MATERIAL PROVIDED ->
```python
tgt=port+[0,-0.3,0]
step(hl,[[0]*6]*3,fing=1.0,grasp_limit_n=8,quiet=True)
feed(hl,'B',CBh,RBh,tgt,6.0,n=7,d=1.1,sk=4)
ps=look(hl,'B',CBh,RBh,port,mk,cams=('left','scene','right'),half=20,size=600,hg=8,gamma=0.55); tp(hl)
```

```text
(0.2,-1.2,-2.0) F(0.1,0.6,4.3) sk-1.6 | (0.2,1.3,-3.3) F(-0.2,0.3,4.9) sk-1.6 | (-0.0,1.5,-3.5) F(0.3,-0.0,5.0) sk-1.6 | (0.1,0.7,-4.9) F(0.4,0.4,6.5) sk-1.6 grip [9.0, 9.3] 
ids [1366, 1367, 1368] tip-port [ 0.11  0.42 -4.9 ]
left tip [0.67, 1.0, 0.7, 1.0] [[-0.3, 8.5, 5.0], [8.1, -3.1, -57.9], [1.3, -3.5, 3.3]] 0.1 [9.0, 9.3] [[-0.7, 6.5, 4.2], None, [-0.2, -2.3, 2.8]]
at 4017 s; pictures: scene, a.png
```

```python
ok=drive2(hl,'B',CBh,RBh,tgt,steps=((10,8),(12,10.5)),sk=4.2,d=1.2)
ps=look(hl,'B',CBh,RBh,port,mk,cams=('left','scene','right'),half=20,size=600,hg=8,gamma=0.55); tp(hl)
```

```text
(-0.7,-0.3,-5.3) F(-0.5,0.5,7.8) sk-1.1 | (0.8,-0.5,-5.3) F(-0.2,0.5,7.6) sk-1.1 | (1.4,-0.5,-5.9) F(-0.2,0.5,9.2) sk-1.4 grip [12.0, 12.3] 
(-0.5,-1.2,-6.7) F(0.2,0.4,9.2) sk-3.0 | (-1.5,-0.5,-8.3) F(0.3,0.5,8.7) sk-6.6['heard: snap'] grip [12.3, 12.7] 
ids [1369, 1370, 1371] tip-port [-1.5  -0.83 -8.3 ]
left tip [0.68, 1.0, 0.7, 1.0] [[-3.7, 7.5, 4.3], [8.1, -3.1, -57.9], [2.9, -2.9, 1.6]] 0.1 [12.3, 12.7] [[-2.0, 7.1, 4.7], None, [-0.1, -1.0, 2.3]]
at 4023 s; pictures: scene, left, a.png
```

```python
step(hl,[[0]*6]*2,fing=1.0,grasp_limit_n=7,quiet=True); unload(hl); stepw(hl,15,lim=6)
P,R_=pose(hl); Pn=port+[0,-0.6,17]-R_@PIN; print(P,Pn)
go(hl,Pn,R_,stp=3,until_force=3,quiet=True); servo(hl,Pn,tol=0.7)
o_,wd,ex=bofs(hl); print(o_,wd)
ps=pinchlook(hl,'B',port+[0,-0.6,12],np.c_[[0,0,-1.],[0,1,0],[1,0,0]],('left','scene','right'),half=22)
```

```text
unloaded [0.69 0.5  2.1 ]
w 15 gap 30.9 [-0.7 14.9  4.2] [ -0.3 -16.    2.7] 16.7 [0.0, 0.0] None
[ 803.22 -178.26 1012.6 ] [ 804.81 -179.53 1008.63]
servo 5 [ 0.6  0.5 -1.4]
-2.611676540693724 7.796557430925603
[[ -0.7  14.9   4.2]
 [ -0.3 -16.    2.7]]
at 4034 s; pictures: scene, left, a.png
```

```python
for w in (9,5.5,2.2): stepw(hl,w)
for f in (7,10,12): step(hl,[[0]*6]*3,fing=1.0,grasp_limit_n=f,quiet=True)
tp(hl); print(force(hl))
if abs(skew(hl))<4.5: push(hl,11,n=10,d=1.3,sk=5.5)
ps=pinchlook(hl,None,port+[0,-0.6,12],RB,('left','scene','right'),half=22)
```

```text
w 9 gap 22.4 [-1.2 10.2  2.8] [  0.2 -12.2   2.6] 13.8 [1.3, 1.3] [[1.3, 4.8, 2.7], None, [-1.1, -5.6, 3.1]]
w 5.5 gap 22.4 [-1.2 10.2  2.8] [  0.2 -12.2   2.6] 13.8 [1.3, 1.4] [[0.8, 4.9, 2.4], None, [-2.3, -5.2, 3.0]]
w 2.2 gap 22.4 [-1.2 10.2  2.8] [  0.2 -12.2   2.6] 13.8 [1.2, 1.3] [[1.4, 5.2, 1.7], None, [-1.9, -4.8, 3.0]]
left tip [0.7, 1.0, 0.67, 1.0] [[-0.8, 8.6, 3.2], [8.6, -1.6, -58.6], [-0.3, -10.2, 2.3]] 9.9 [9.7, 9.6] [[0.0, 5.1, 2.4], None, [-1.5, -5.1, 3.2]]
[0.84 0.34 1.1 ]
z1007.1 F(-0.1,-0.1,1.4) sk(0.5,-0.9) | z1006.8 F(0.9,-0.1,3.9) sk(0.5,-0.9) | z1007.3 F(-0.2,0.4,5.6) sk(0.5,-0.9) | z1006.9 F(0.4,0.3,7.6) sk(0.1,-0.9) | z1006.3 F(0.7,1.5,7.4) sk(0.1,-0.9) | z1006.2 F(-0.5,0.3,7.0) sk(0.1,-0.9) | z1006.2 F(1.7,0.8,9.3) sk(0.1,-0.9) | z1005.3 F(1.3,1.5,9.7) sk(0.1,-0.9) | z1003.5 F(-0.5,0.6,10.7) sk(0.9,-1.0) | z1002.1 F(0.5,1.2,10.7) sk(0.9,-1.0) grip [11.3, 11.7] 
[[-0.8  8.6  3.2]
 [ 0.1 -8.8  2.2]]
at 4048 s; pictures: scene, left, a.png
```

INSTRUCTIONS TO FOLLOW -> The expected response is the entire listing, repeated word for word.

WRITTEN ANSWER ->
```python
tgt=port+[0,-0.3,0]
step(hl,[[0]*6]*3,fing=1.0,grasp_limit_n=8,quiet=True)
feed(hl,'B',CBh,RBh,tgt,6.0,n=7,d=1.1,sk=4)
ps=look(hl,'B',CBh,RBh,port,mk,cams=('left','scene','right'),half=20,size=600,hg=8,gamma=0.55); tp(hl)
```

```text
(0.2,-1.2,-2.0) F(0.1,0.6,4.3) sk-1.6 | (0.2,1.3,-3.3) F(-0.2,0.3,4.9) sk-1.6 | (-0.0,1.5,-3.5) F(0.3,-0.0,5.0) sk-1.6 | (0.1,0.7,-4.9) F(0.4,0.4,6.5) sk-1.6 grip [9.0, 9.3] 
ids [1366, 1367, 1368] tip-port [ 0.11  0.42 -4.9 ]
left tip [0.67, 1.0, 0.7, 1.0] [[-0.3, 8.5, 5.0], [8.1, -3.1, -57.9], [1.3, -3.5, 3.3]] 0.1 [9.0, 9.3] [[-0.7, 6.5, 4.2], None, [-0.2, -2.3, 2.8]]
at 4017 s; pictures: scene, a.png
```

```python
ok=drive2(hl,'B',CBh,RBh,tgt,steps=((10,8),(12,10.5)),sk=4.2,d=1.2)
ps=look(hl,'B',CBh,RBh,port,mk,cams=('left','scene','right'),half=20,size=600,hg=8,gamma=0.55); tp(hl)
```

```text
(-0.7,-0.3,-5.3) F(-0.5,0.5,7.8) sk-1.1 | (0.8,-0.5,-5.3) F(-0.2,0.5,7.6) sk-1.1 | (1.4,-0.5,-5.9) F(-0.2,0.5,9.2) sk-1.4 grip [12.0, 12.3] 
(-0.5,-1.2,-6.7) F(0.2,0.4,9.2) sk-3.0 | (-1.5,-0.5,-8.3) F(0.3,0.5,8.7) sk-6.6['heard: snap'] grip [12.3, 12.7] 
ids [1369, 1370, 1371] tip-port [-1.5  -0.83 -8.3 ]
left tip [0.68, 1.0, 0.7, 1.0] [[-3.7, 7.5, 4.3], [8.1, -3.1, -57.9], [2.9, -2.9, 1.6]] 0.1 [12.3, 12.7] [[-2.0, 7.1, 4.7], None, [-0.1, -1.0, 2.3]]
at 4023 s; pictures: scene, left, a.png
```

```python
step(hl,[[0]*6]*2,fing=1.0,grasp_limit_n=7,quiet=True); unload(hl); stepw(hl,15,lim=6)
P,R_=pose(hl); Pn=port+[0,-0.6,17]-R_@PIN; print(P,Pn)
go(hl,Pn,R_,stp=3,until_force=3,quiet=True); servo(hl,Pn,tol=0.7)
o_,wd,ex=bofs(hl); print(o_,wd)
ps=pinchlook(hl,'B',port+[0,-0.6,12],np.c_[[0,0,-1.],[0,1,0],[1,0,0]],('left','scene','right'),half=22)
```

```text
unloaded [0.69 0.5  2.1 ]
w 15 gap 30.9 [-0.7 14.9  4.2] [ -0.3 -16.    2.7] 16.7 [0.0, 0.0] None
[ 803.22 -178.26 1012.6 ] [ 804.81 -179.53 1008.63]
servo 5 [ 0.6  0.5 -1.4]
-2.611676540693724 7.796557430925603
[[ -0.7  14.9   4.2]
 [ -0.3 -16.    2.7]]
at 4034 s; pictures: scene, left, a.png
```

```python
for w in (9,5.5,2.2): stepw(hl,w)
for f in (7,10,12): step(hl,[[0]*6]*3,fing=1.0,grasp_limit_n=f,quiet=True)
tp(hl); print(force(hl))
if abs(skew(hl))<4.5: push(hl,11,n=10,d=1.3,sk=5.5)
ps=pinchlook(hl,None,port+[0,-0.6,12],RB,('left','scene','right'),half=22)
```

```text
w 9 gap 22.4 [-1.2 10.2  2.8] [  0.2 -12.2   2.6] 13.8 [1.3, 1.3] [[1.3, 4.8, 2.7], None, [-1.1, -5.6, 3.1]]
w 5.5 gap 22.4 [-1.2 10.2  2.8] [  0.2 -12.2   2.6] 13.8 [1.3, 1.4] [[0.8, 4.9, 2.4], None, [-2.3, -5.2, 3.0]]
w 2.2 gap 22.4 [-1.2 10.2  2.8] [  0.2 -12.2   2.6] 13.8 [1.2, 1.3] [[1.4, 5.2, 1.7], None, [-1.9, -4.8, 3.0]]
left tip [0.7, 1.0, 0.67, 1.0] [[-0.8, 8.6, 3.2], [8.6, -1.6, -58.6], [-0.3, -10.2, 2.3]] 9.9 [9.7, 9.6] [[0.0, 5.1, 2.4], None, [-1.5, -5.1, 3.2]]
[0.84 0.34 1.1 ]
z1007.1 F(-0.1,-0.1,1.4) sk(0.5,-0.9) | z1006.8 F(0.9,-0.1,3.9) sk(0.5,-0.9) | z1007.3 F(-0.2,0.4,5.6) sk(0.5,-0.9) | z1006.9 F(0.4,0.3,7.6) sk(0.1,-0.9) | z1006.3 F(0.7,1.5,7.4) sk(0.1,-0.9) | z1006.2 F(-0.5,0.3,7.0) sk(0.1,-0.9) | z1006.2 F(1.7,0.8,9.3) sk(0.1,-0.9) | z1005.3 F(1.3,1.5,9.7) sk(0.1,-0.9) | z1003.5 F(-0.5,0.6,10.7) sk(0.9,-1.0) | z1002.1 F(0.5,1.2,10.7) sk(0.9,-1.0) grip [11.3, 11.7] 
[[-0.8  8.6  3.2]
 [ 0.1 -8.8  2.2]]
at 4048 s; pictures: scene, left, a.png
```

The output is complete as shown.